The Rise and Shine of Comrade Fiasco: Gary Beadle as Jungle |
Tiata Fahodzi's production Boi Boi is Dead is a play by Zodwa Nyoni, a young black writer of Zimbabwean ancestry who lives in Britain. The Rise and Shine of Comrade Fiasco, which was at the Gate, is a piece I've known and admired for some time, written by a white Zimbabwean, Andrew Whaley. Just to add to the complications, Andrew is now in exile from Zimbabwe, and lives in South Africa. What was so fascinating and provocative about seeing the two pieces in juxtaposition was the realisation that the dramaturgical approach, the sense of culture, was rooted far less in the playwrights' distinct heritages, and far more in the immediacy of their experience.
Boi Boi is set in Zimbabwe, sure - and both the striking orange of the design and the carefully cultivated accents of the cast bear this out. But in many ways, the piece is actually very Western in its approach. This is a family drama, set in the aftermath of a charismatic father's funeral. Relatives and lovers descend, and secrets are pulled out of the past with the atavistic energy of Ibsen. The presence of Boi Boi as a trumpet-playing ghost is as much a theatrical reminder of this past (like the brother in Death of a Salesman) as an African ancestor-spirit.
Where such spirits seemed to me far more manifest was in Fiasco. The title character, thrown into a police cell as if from nowhere, is apparently a veteran of Zimbabwe's independence wars, who has been in hiding, unaware that freedom has been achieved. So he is a ghost too - but a living, present, embodied one - interacting with the other figures in the cell / the stage / the country. And this 'spirit' evokes the past in a way that is much less naturalistic than in Boi Boi - so that the other characters, and the audience, come to re-experience the process of national self-creation.
This leads to all sorts of strange shifts in the play, which seems to move from the cell to guerrilla camps in Mozambique, villages, and the campaign trail. Space and time are constantly transformed, evoking a powerful sense that the past is not past - that it exists in the now, shaping the contemporary experience. On one level, this is the African cosmology evoked by Soyinka and by traditional healers - it is also very close to critical theory, and perhaps especially Marx. And it is intensely theatrical, because it is about the embodiment of historical forces - spirits - in the immediate physical present.

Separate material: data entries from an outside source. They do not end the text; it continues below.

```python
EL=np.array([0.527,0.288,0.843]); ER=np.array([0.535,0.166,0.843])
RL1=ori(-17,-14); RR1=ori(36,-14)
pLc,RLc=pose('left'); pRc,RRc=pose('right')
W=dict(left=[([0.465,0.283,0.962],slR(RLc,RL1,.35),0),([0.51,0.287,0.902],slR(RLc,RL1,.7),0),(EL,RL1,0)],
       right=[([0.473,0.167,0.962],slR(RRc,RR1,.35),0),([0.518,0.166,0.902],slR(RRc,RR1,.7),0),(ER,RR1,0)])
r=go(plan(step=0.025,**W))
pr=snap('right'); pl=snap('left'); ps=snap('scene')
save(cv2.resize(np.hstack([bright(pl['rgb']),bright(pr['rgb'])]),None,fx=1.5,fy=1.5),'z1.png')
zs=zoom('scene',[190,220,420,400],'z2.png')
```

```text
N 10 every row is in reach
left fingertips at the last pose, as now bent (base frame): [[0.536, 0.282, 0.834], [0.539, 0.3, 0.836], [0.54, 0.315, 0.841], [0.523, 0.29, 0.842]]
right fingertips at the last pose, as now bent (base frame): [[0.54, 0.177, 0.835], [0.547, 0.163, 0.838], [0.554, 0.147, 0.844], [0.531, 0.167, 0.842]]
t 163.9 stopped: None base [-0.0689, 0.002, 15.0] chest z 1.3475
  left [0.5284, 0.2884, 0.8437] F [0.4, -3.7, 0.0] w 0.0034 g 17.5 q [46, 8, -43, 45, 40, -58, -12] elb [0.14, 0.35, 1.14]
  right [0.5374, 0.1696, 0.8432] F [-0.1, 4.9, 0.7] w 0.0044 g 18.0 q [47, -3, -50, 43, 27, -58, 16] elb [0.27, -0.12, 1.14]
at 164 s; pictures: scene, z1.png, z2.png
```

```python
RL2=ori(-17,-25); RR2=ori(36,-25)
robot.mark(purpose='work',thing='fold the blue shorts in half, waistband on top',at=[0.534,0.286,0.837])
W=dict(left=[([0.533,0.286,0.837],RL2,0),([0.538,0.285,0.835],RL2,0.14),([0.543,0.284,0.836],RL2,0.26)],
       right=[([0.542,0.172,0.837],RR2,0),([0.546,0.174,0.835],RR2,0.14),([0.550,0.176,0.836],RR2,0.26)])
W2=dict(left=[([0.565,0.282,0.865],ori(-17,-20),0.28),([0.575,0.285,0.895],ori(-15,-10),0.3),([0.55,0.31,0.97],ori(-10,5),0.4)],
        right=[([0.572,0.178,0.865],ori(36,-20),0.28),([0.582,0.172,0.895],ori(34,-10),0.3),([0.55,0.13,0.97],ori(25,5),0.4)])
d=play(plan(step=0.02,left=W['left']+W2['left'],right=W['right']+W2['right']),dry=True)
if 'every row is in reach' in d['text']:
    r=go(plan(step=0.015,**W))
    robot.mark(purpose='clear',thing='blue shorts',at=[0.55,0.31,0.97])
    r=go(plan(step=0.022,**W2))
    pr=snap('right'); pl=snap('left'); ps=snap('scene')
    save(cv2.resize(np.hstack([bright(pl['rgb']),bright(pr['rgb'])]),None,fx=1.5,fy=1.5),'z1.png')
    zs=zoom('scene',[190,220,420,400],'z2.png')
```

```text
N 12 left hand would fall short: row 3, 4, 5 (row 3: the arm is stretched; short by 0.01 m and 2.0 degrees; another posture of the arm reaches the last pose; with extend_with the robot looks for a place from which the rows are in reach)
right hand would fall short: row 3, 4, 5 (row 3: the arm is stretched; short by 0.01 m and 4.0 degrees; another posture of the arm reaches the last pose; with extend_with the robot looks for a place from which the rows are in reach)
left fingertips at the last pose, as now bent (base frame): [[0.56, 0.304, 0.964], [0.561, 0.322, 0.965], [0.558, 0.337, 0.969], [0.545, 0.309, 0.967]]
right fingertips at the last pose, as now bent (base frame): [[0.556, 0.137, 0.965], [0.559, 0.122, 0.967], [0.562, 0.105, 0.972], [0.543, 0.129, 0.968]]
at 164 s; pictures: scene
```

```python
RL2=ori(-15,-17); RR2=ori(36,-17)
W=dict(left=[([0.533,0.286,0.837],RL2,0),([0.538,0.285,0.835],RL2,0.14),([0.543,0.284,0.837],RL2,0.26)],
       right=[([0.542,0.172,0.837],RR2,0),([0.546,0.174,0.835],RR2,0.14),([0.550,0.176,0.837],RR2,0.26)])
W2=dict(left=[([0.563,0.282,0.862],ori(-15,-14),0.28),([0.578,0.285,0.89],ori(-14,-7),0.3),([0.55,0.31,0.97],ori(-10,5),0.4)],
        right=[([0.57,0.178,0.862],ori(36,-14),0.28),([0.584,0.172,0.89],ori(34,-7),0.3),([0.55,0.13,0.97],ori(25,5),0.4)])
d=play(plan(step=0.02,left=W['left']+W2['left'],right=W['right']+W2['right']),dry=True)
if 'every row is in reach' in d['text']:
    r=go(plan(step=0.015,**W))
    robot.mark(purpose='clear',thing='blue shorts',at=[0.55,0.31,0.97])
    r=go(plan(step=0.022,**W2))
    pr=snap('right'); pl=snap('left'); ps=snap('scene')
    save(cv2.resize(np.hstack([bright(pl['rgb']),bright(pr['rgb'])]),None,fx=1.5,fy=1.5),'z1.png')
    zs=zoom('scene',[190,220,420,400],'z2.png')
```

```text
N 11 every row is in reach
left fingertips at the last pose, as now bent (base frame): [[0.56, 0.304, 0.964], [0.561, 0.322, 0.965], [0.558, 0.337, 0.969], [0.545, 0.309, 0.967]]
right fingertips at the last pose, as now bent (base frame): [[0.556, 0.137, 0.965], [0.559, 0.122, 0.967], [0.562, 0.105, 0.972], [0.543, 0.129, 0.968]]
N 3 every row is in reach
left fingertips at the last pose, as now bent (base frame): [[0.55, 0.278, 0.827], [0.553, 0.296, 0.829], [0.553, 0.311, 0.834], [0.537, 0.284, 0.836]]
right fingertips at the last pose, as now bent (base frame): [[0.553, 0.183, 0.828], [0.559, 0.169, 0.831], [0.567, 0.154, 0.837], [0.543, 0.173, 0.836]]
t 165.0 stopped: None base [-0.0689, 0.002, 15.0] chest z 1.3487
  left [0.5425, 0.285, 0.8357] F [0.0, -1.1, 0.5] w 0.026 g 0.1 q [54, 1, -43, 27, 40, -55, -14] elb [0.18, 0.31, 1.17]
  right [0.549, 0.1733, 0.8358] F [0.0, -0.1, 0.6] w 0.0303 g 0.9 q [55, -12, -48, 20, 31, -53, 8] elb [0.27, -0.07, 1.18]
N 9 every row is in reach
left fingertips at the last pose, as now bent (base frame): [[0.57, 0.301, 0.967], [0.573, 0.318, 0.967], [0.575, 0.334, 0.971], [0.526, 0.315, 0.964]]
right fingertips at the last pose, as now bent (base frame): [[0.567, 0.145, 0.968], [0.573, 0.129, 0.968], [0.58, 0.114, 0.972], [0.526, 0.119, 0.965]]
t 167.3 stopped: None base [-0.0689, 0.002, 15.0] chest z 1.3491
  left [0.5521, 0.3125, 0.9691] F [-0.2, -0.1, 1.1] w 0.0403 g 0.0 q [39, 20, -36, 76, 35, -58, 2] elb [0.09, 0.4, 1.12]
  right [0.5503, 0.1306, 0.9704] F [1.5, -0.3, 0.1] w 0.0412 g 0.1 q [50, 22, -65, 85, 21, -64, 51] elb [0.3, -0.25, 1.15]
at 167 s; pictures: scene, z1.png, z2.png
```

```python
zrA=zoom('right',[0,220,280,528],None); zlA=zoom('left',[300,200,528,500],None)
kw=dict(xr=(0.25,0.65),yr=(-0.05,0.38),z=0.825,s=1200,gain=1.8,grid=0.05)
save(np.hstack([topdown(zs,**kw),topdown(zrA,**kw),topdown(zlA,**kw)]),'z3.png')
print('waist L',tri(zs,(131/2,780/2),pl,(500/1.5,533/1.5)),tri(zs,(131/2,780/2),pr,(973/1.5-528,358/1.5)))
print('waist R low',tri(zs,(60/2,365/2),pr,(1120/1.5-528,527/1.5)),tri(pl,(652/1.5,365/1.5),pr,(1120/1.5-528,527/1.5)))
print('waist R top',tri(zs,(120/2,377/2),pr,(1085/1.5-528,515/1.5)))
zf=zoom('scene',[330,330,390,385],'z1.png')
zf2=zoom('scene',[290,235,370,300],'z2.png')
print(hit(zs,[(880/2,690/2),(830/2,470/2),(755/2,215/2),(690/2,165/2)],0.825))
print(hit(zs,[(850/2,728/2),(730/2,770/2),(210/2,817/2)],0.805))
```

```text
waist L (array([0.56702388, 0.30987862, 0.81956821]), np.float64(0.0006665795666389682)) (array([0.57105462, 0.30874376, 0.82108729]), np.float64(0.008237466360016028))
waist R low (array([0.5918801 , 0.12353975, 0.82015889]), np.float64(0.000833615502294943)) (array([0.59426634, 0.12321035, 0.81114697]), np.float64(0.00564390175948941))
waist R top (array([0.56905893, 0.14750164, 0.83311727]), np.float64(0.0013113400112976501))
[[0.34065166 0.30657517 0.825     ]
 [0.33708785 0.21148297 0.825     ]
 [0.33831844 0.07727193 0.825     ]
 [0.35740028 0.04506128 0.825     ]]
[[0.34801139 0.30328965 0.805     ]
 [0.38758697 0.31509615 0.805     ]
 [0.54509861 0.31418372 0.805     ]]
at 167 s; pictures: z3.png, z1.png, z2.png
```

Or so it seemed to me. I was very surprised to see the Gate only about half full - so I looked up the reviews. Almost all of them say that the play is not "clear", that it is "confused" or "messy". Michael Billington, for example, craves "more information and rather less theatrical game-playing." That does make you wonder why he goes to the theatre instead of reading historical accounts. The game-playing, the playfulness of the play, is surely what makes the history being explored emotionally real - which is what theatre is there to do. If you want facts, there are other places you can go. What these critics are really saying is that the play failed to fit in with their own pre-conceived sense of what theatre ought to be - that it was not Western, rational, readily understood. Whaley's is an African approach to theatre - and that is precisely what gives it such power. Indeed, I would say that its power is even greater in a Western context, precisely because the form becomes as disturbing as the content. It is (pace Brecht) a process of making strange.
Unfortunately, I saw the last performance. Otherwise I would be campaigning to get the play an audience. One that understands it emotionally, not one that seeks only the Western virtue of clarity.